Welcome to spirituality and mental health. I'm your host Don Mackintosh and today we're going to be talking about forgiveness and shame. Many terrible things can happen, maybe a terrorist bombing, maybe someone that has injured others because they're self medicating and they had drunk driving. And maybe it's the breakup of a relationship and the loss that comes as a result of having that relational breakdown. Or maybe you've lost a job, and you've been fired. Or maybe you tried to qualify yourself in many different ways, but nothing's really panning out and you're upset, you're angry.

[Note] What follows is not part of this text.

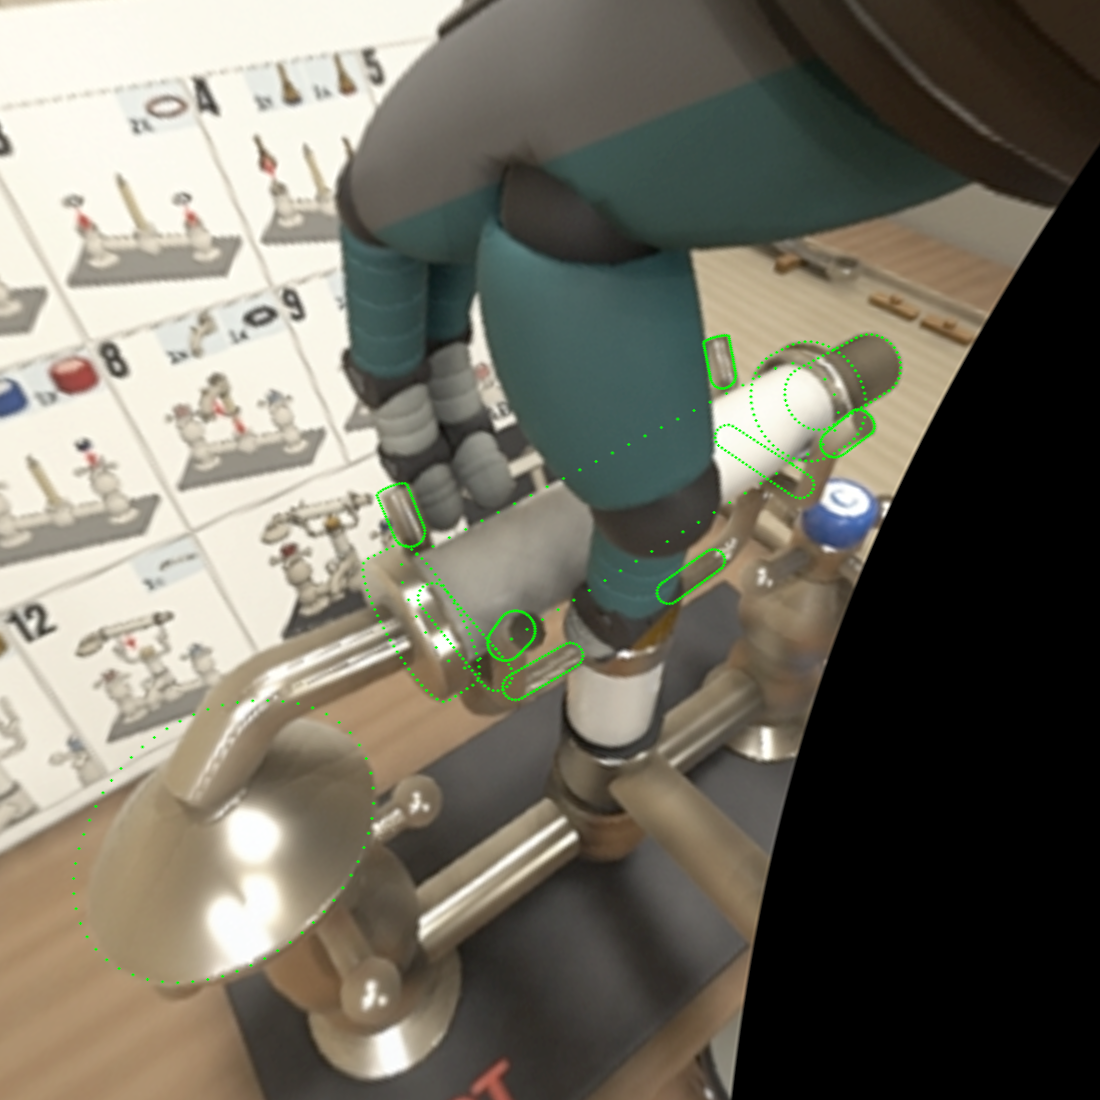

Maybe there's anger, there's blame. There's a resentment and bitterness. And if I was to read this statement to you probably could write a book for me. Once upon a time something happened that really upset me. And to this day, I've not let it go. This is how that decision impacted my life.

I bet you could probably finish that story. Maybe you think about these things every day. And they would be called maybe what we would call them our grievance stories. And if you're marinating and these types of things, if you're ruminating or thinking about these things all the time, what you need is the benefit of forgiveness. Now, forgiveness when it was studied across all different religious faiths or five different faiths, it was shown to be the only spiritual trait that was predictive of mental health after personality, personality variables were considered. So perhaps the most important thing you could ever do is forgive some people have said, If you forgive, then you will live.

Now the mental health benefits of forgiveness, lower levels of stress, anxiety, depression, less negative effect and angry thoughts or rumination, leading to better sleep. greater likelihood of experiencing post traumatic growth. In other words getting better after something bad happened to you. They studied incest survivors, and they found that after weekly individual sessions for 14 months, those who survived were able to forgive their abuser. They also showed decreases in anxiety and depression as a result of this in this instruction. They also looked at women who had been emotionally abused by their spouses, and they had an increased ability to forgive.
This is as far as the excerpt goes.